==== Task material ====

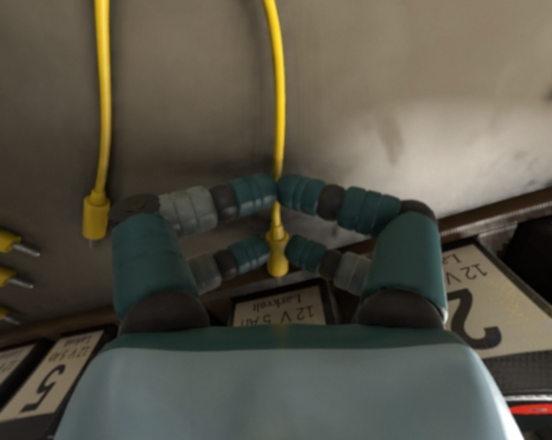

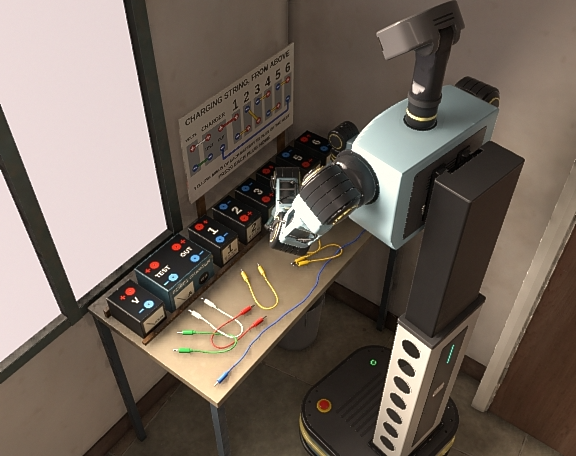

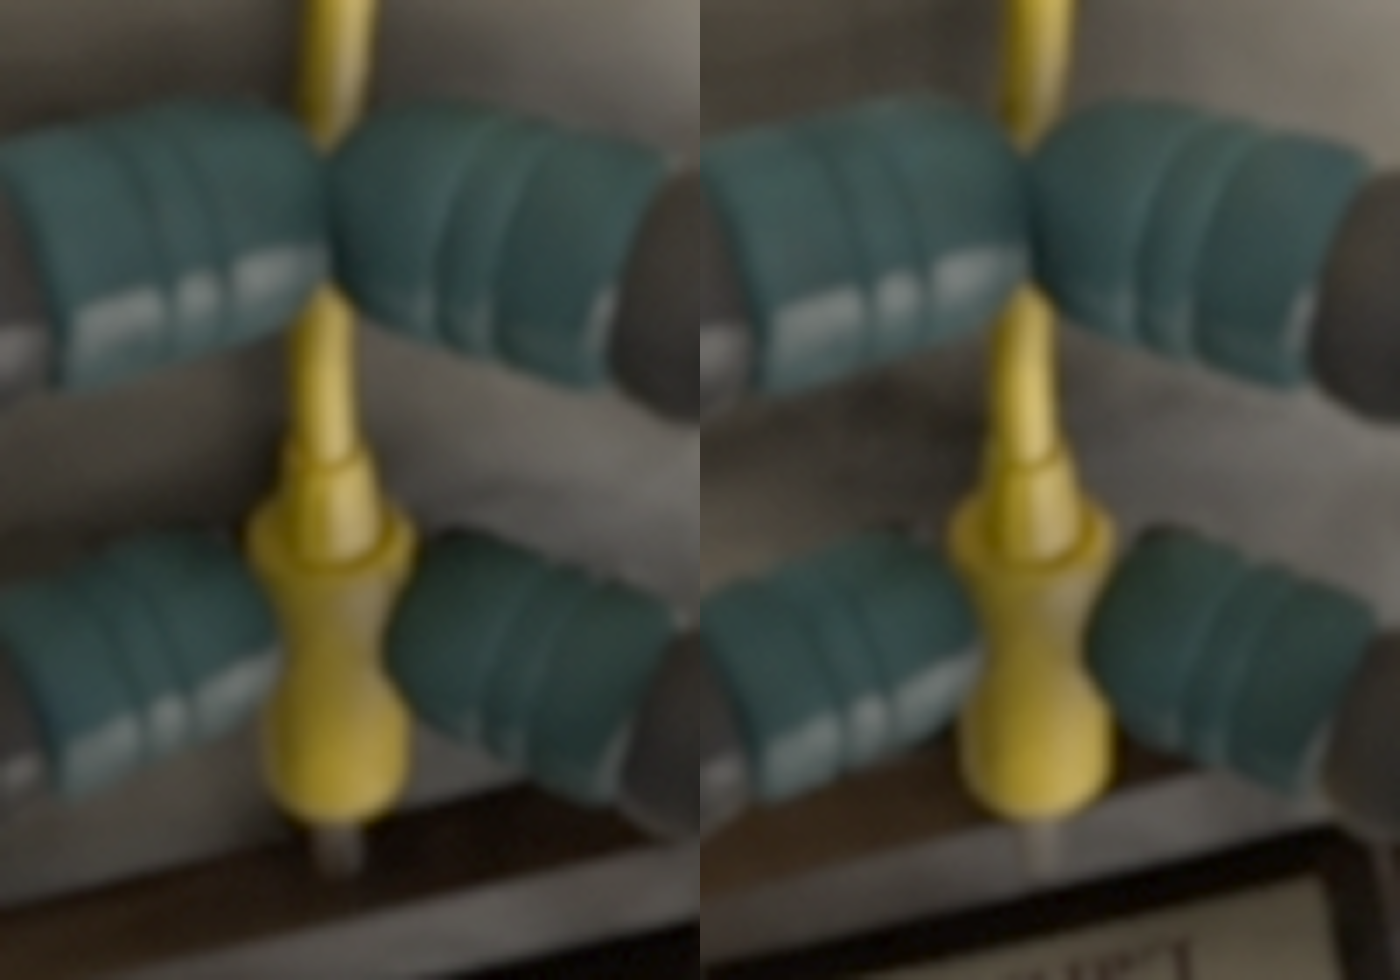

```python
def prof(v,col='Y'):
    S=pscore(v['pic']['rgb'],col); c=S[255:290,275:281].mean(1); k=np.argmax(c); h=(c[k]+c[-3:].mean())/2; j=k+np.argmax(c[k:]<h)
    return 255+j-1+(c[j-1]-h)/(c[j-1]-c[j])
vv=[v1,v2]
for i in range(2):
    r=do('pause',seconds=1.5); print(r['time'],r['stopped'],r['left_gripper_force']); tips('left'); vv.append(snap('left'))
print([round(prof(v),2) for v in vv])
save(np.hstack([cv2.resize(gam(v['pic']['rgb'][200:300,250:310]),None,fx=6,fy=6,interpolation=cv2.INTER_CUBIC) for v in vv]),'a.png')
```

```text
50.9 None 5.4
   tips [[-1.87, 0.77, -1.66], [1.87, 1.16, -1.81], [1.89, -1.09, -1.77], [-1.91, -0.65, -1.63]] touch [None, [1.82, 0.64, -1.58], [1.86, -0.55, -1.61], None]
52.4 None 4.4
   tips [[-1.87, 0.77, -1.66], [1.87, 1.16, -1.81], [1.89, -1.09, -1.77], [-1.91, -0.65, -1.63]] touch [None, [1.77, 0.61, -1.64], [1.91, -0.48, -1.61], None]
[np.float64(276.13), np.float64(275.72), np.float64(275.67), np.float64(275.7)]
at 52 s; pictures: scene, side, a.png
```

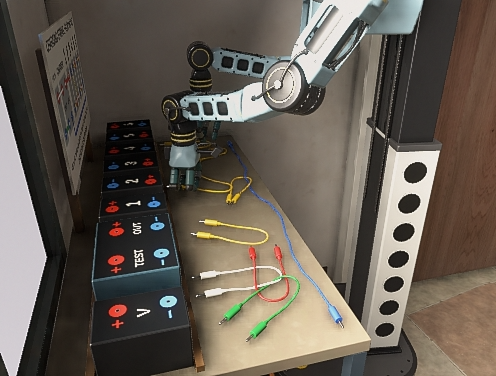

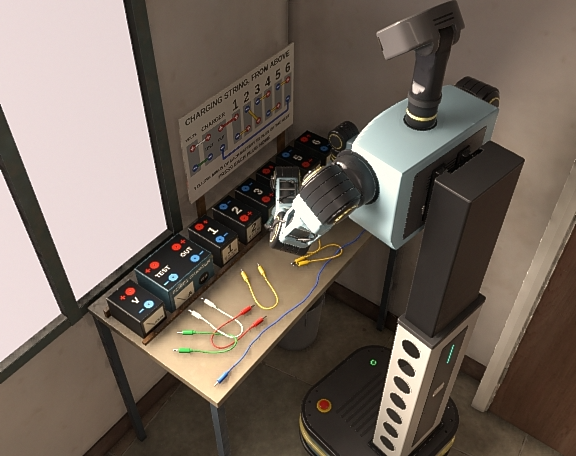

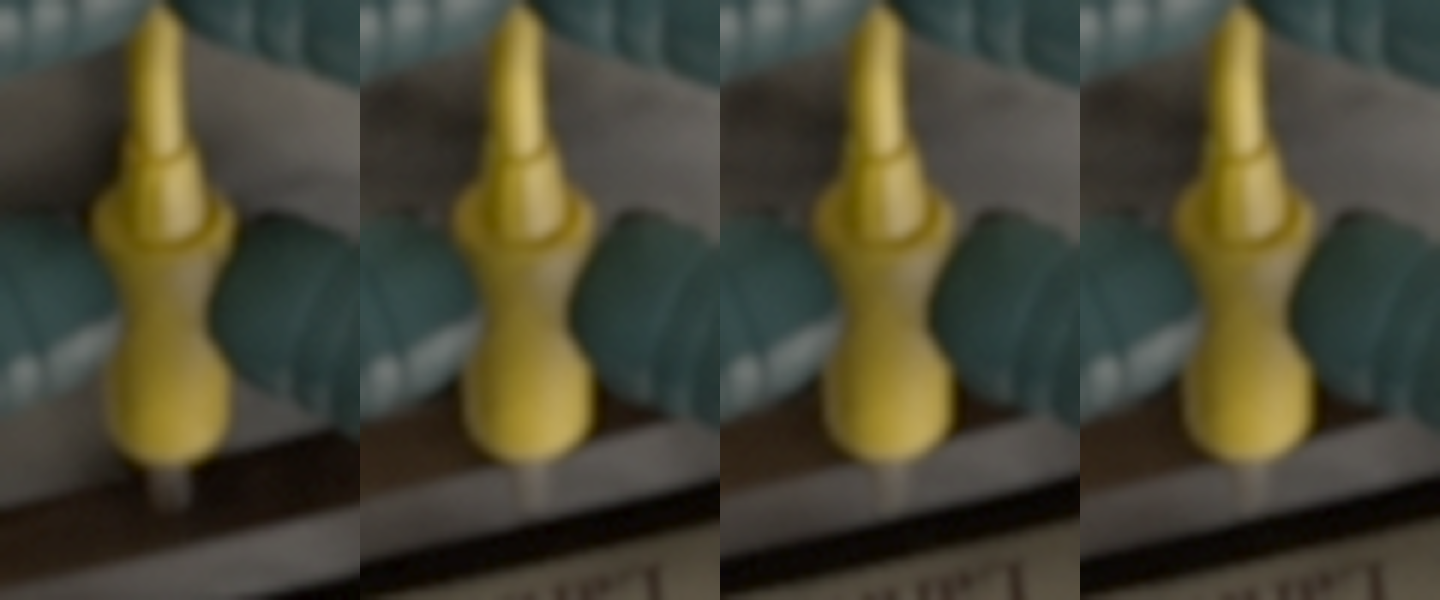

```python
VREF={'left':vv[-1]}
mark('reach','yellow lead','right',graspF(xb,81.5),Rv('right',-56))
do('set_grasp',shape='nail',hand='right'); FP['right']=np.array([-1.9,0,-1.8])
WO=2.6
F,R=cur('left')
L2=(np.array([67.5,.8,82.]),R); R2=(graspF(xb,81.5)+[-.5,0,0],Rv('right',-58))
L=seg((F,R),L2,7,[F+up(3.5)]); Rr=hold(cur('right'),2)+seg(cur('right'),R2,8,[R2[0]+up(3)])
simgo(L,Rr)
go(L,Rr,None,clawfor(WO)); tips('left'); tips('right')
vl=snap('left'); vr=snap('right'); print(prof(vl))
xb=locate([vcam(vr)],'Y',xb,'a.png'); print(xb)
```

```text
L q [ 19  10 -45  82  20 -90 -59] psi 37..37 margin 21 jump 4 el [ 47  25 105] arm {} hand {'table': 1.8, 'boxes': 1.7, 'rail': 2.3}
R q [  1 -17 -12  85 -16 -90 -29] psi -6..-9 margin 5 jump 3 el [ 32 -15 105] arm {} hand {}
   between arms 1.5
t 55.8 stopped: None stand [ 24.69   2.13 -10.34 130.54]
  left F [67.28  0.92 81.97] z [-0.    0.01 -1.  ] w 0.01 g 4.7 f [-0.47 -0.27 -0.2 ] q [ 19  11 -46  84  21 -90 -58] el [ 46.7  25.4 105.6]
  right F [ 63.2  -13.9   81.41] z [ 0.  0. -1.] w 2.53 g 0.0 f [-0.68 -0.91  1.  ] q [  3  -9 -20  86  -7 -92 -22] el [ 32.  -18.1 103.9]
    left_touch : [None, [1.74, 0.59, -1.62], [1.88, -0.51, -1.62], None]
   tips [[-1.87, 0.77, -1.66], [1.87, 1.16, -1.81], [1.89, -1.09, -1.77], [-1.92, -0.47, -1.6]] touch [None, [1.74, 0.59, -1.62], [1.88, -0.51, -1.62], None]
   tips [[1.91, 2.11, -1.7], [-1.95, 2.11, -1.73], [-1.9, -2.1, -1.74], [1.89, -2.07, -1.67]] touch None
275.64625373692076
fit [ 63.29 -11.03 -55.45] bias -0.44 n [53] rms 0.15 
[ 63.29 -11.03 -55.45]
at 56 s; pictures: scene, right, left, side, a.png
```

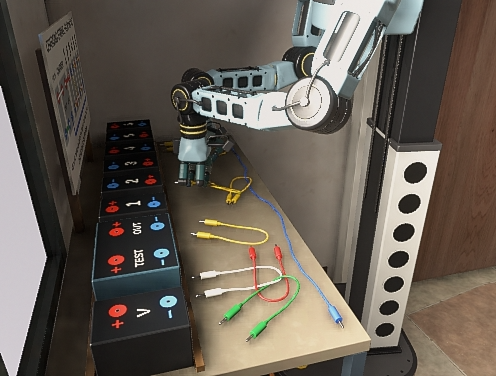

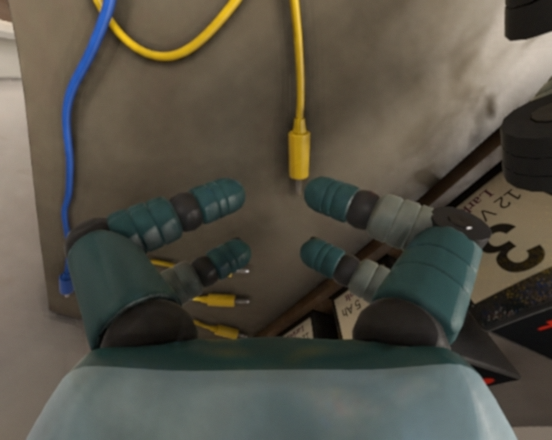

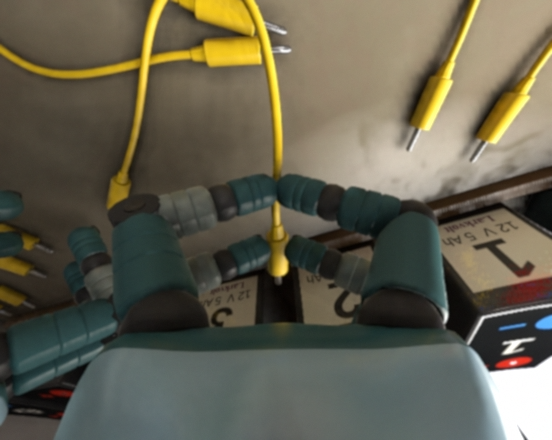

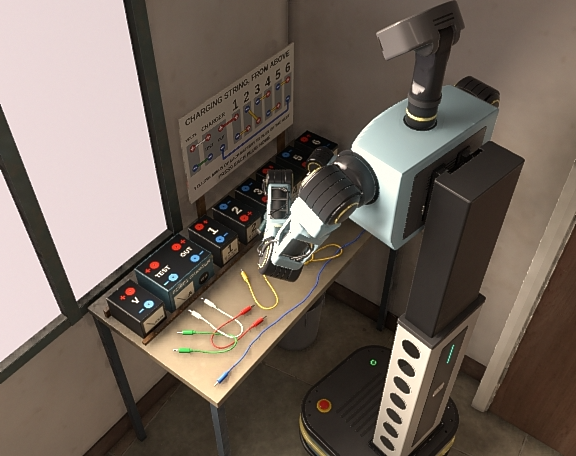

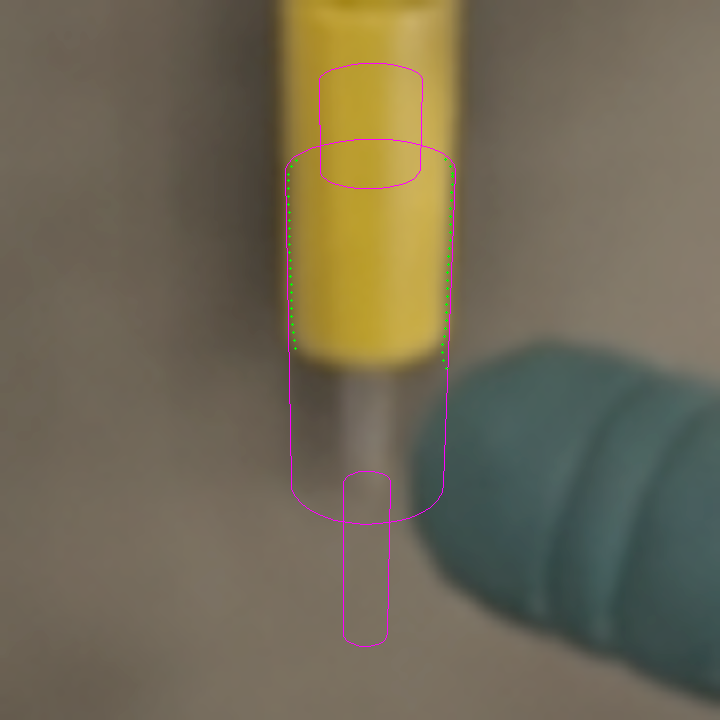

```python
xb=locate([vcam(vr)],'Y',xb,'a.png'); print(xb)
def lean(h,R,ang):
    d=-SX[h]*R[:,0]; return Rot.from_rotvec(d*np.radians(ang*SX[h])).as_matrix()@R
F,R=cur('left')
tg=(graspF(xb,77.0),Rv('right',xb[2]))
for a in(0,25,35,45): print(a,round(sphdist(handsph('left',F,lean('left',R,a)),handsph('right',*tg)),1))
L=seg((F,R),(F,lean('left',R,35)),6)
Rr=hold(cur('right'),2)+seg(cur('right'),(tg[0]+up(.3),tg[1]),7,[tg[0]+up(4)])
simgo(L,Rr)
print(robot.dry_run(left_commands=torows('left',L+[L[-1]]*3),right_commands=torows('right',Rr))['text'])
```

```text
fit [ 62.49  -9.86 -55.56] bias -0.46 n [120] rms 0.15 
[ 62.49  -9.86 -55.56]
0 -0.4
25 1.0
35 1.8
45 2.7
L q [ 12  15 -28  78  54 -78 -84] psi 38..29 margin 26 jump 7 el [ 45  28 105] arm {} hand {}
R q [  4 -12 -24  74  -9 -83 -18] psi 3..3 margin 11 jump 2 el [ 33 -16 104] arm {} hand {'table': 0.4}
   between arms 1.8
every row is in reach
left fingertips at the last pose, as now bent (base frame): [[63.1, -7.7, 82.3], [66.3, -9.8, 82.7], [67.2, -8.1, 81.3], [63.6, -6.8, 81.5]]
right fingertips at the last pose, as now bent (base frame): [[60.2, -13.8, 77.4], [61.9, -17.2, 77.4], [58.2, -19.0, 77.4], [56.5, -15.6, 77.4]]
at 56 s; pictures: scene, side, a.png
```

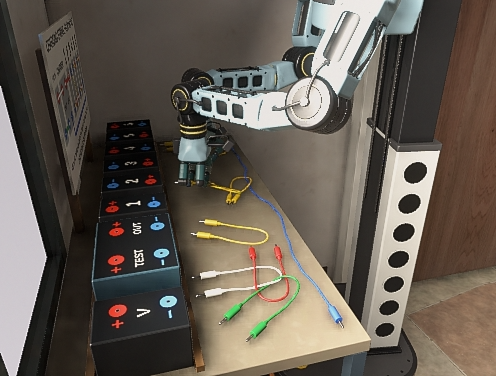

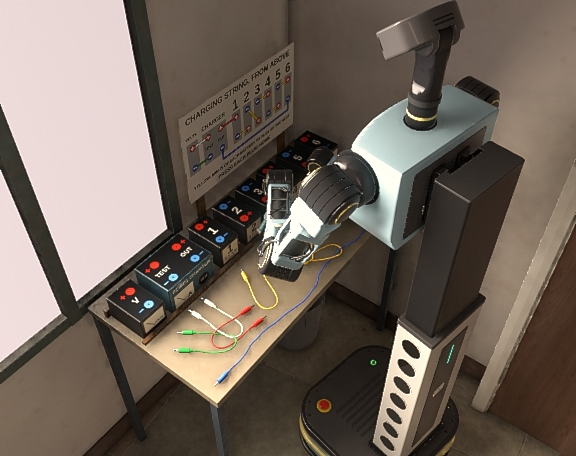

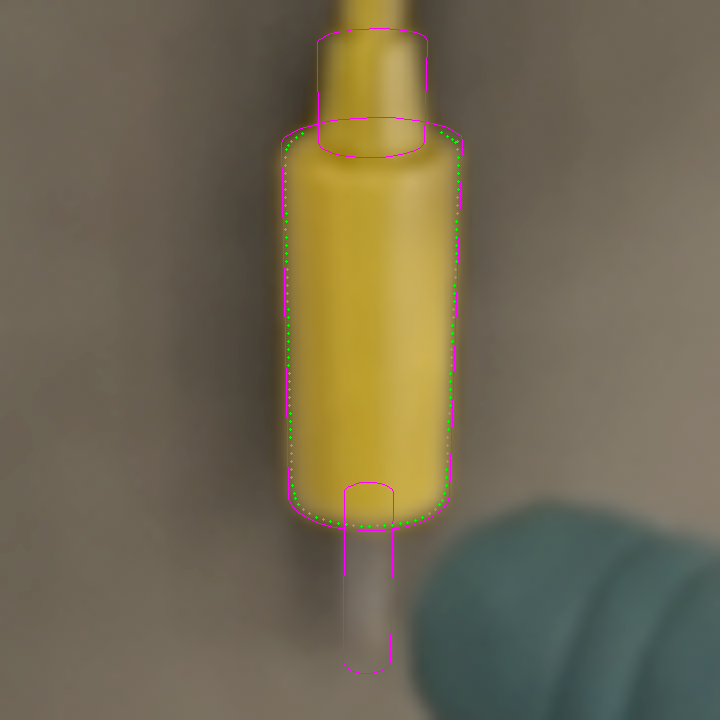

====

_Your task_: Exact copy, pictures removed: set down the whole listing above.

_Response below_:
```python
def prof(v,col='Y'):
    S=pscore(v['pic']['rgb'],col); c=S[255:290,275:281].mean(1); k=np.argmax(c); h=(c[k]+c[-3:].mean())/2; j=k+np.argmax(c[k:]<h)
    return 255+j-1+(c[j-1]-h)/(c[j-1]-c[j])
vv=[v1,v2]
for i in range(2):
    r=do('pause',seconds=1.5); print(r['time'],r['stopped'],r['left_gripper_force']); tips('left'); vv.append(snap('left'))
print([round(prof(v),2) for v in vv])
save(np.hstack([cv2.resize(gam(v['pic']['rgb'][200:300,250:310]),None,fx=6,fy=6,interpolation=cv2.INTER_CUBIC) for v in vv]),'a.png')
```

```text
50.9 None 5.4
   tips [[-1.87, 0.77, -1.66], [1.87, 1.16, -1.81], [1.89, -1.09, -1.77], [-1.91, -0.65, -1.63]] touch [None, [1.82, 0.64, -1.58], [1.86, -0.55, -1.61], None]
52.4 None 4.4
   tips [[-1.87, 0.77, -1.66], [1.87, 1.16, -1.81], [1.89, -1.09, -1.77], [-1.91, -0.65, -1.63]] touch [None, [1.77, 0.61, -1.64], [1.91, -0.48, -1.61], None]
[np.float64(276.13), np.float64(275.72), np.float64(275.67), np.float64(275.7)]
at 52 s; pictures: scene, side, a.png
```




```python
VREF={'left':vv[-1]}
mark('reach','yellow lead','right',graspF(xb,81.5),Rv('right',-56))
do('set_grasp',shape='nail',hand='right'); FP['right']=np.array([-1.9,0,-1.8])
WO=2.6
F,R=cur('left')
L2=(np.array([67.5,.8,82.]),R); R2=(graspF(xb,81.5)+[-.5,0,0],Rv('right',-58))
L=seg((F,R),L2,7,[F+up(3.5)]); Rr=hold(cur('right'),2)+seg(cur('right'),R2,8,[R2[0]+up(3)])
simgo(L,Rr)
go(L,Rr,None,clawfor(WO)); tips('left'); tips('right')
vl=snap('left'); vr=snap('right'); print(prof(vl))
xb=locate([vcam(vr)],'Y',xb,'a.png'); print(xb)
```

```text
L q [ 19  10 -45  82  20 -90 -59] psi 37..37 margin 21 jump 4 el [ 47  25 105] arm {} hand {'table': 1.8, 'boxes': 1.7, 'rail': 2.3}
R q [  1 -17 -12  85 -16 -90 -29] psi -6..-9 margin 5 jump 3 el [ 32 -15 105] arm {} hand {}
   between arms 1.5
t 55.8 stopped: None stand [ 24.69   2.13 -10.34 130.54]
  left F [67.28  0.92 81.97] z [-0.    0.01 -1.  ] w 0.01 g 4.7 f [-0.47 -0.27 -0.2 ] q [ 19  11 -46  84  21 -90 -58] el [ 46.7  25.4 105.6]
  right F [ 63.2  -13.9   81.41] z [ 0.  0. -1.] w 2.53 g 0.0 f [-0.68 -0.91  1.  ] q [  3  -9 -20  86  -7 -92 -22] el [ 32.  -18.1 103.9]
    left_touch : [None, [1.74, 0.59, -1.62], [1.88, -0.51, -1.62], None]
   tips [[-1.87, 0.77, -1.66], [1.87, 1.16, -1.81], [1.89, -1.09, -1.77], [-1.92, -0.47, -1.6]] touch [None, [1.74, 0.59, -1.62], [1.88, -0.51, -1.62], None]
   tips [[1.91, 2.11, -1.7], [-1.95, 2.11, -1.73], [-1.9, -2.1, -1.74], [1.89, -2.07, -1.67]] touch None
275.64625373692076
fit [ 63.29 -11.03 -55.45] bias -0.44 n [53] rms 0.15 
[ 63.29 -11.03 -55.45]
at 56 s; pictures: scene, right, left, side, a.png
```






```python
xb=locate([vcam(vr)],'Y',xb,'a.png'); print(xb)
def lean(h,R,ang):
    d=-SX[h]*R[:,0]; return Rot.from_rotvec(d*np.radians(ang*SX[h])).as_matrix()@R
F,R=cur('left')
tg=(graspF(xb,77.0),Rv('right',xb[2]))
for a in(0,25,35,45): print(a,round(sphdist(handsph('left',F,lean('left',R,a)),handsph('right',*tg)),1))
L=seg((F,R),(F,lean('left',R,35)),6)
Rr=hold(cur('right'),2)+seg(cur('right'),(tg[0]+up(.3),tg[1]),7,[tg[0]+up(4)])
simgo(L,Rr)
print(robot.dry_run(left_commands=torows('left',L+[L[-1]]*3),right_commands=torows('right',Rr))['text'])
```

```text
fit [ 62.49  -9.86 -55.56] bias -0.46 n [120] rms 0.15 
[ 62.49  -9.86 -55.56]
0 -0.4
25 1.0
35 1.8
45 2.7
L q [ 12  15 -28  78  54 -78 -84] psi 38..29 margin 26 jump 7 el [ 45  28 105] arm {} hand {}
R q [  4 -12 -24  74  -9 -83 -18] psi 3..3 margin 11 jump 2 el [ 33 -16 104] arm {} hand {'table': 0.4}
   between arms 1.8
every row is in reach
left fingertips at the last pose, as now bent (base frame): [[63.1, -7.7, 82.3], [66.3, -9.8, 82.7], [67.2, -8.1, 81.3], [63.6, -6.8, 81.5]]
right fingertips at the last pose, as now bent (base frame): [[60.2, -13.8, 77.4], [61.9, -17.2, 77.4], [58.2, -19.0, 77.4], [56.5, -15.6, 77.4]]
at 56 s; pictures: scene, side, a.png
```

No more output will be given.